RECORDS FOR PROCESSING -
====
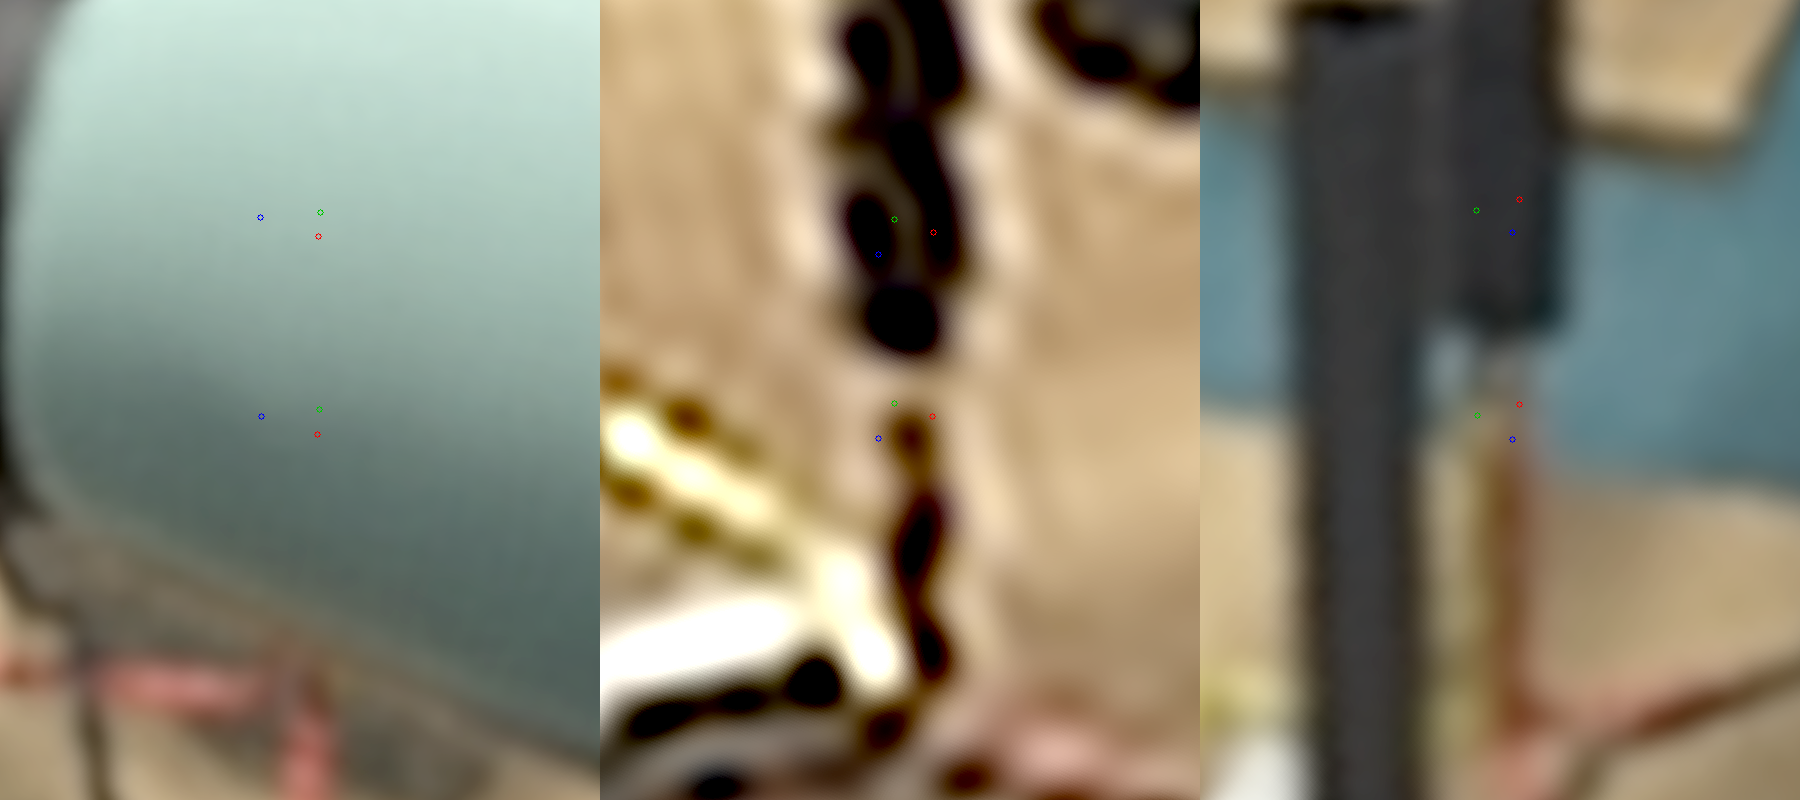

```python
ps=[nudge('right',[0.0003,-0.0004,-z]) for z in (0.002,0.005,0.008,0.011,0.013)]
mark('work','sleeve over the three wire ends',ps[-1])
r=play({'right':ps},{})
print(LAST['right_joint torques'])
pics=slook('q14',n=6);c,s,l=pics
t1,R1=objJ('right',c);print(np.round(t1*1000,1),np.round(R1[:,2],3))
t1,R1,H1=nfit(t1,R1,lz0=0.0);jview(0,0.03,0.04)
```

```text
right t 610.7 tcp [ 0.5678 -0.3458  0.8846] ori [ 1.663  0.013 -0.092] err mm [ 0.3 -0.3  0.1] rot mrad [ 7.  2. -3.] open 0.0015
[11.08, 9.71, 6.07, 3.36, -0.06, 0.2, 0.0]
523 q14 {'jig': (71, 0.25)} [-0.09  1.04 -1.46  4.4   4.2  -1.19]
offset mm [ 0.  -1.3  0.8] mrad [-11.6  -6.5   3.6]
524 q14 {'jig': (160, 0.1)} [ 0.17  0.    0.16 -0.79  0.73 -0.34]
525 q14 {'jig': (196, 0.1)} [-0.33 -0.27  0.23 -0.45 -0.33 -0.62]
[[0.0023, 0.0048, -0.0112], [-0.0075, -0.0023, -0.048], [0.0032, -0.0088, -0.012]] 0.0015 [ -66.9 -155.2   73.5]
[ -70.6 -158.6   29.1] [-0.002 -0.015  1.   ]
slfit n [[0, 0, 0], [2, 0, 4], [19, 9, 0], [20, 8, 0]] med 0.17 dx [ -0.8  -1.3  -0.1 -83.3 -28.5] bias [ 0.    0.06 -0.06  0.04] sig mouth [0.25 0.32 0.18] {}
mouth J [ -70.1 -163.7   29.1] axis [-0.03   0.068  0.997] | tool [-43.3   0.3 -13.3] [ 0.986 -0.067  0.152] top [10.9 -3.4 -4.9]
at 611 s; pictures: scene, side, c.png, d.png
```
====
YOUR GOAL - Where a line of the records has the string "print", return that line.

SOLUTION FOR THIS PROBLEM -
print(LAST['right_joint torques'])
t1,R1=objJ('right',c);print(np.round(t1*1000,1),np.round(R1[:,2],3))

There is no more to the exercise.